First | Previous | 2017-03-11 | Next | Latest

Strip by: Alien@System

{An image in two halves. The top half is mostly black, with a white central spot and some clearly-defined whitish lines running horizontally and vertically. The bottom half has those same whitish lines but is overall much whiter, with three irregularly shaped grey patches roughly where the panels of a Garfield strip would fall.}

The author writes:

Here we see the results of two different full Garfield strips when auto-correlated. One of them is the infamous 2013 birthday strip, which is pretty close to copy and paste in all three panels. The other is from the 1989 Halloween special and doesn't even have a ledge in common between the three panels. Guess which auto-correlation corresponds to which.

To those among you who have been wondering about the efficiency of the cross-correlation algorithm described in my previous entry: after all, multiplying the pixels of one image (N) with the corresponding of the other and doing that for every possible shift (also N), we get a runtime of O(N²), which isn't good. Okay, it's still polynomial, but for large pictures, it's obviously unfeasible, as N itself usually grows quadratically, too.

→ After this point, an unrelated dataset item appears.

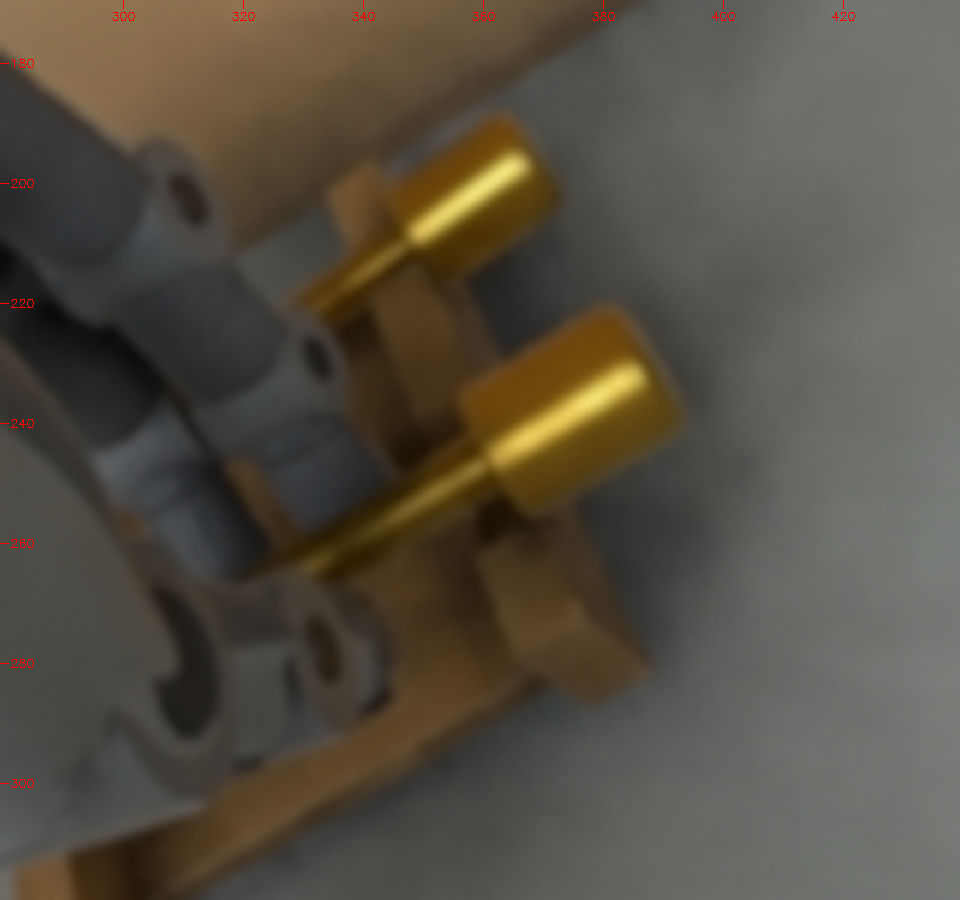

Fortunately, maths has a solution for us: Fourier transformations, which we should know from SRoMG #43. It turns out that, due to some freaky maths reasons, a convolution in real space is a multiplication in Fourier space. A convolution is an operation very similar to the cross-correlation, in fact it can be described as "cross-correlation, except you turn one of the pictures on its head beforehand". Even if it might seem counter-intuitive, convolutions are actually more common in mathematics than cross-correlations, but important to us now is: Fourier transformations can be done pretty quickly with the right algorithm, in O(N log(N)) time. So we just need to Fourier transform both images, multiply them, then transform them back (the "turn picture on head" difference between convolution and cross-correlation turns into a sign difference in Fourier space, so we don't need additional time for that, either). All in all, O(N log (N)), an improvement over the "stupid" algorithm. It's also how I calculated all these pictures, and it didn't take more than one minute for each on my home computer.

Original strip: 1989-10-24, 2013-06-19.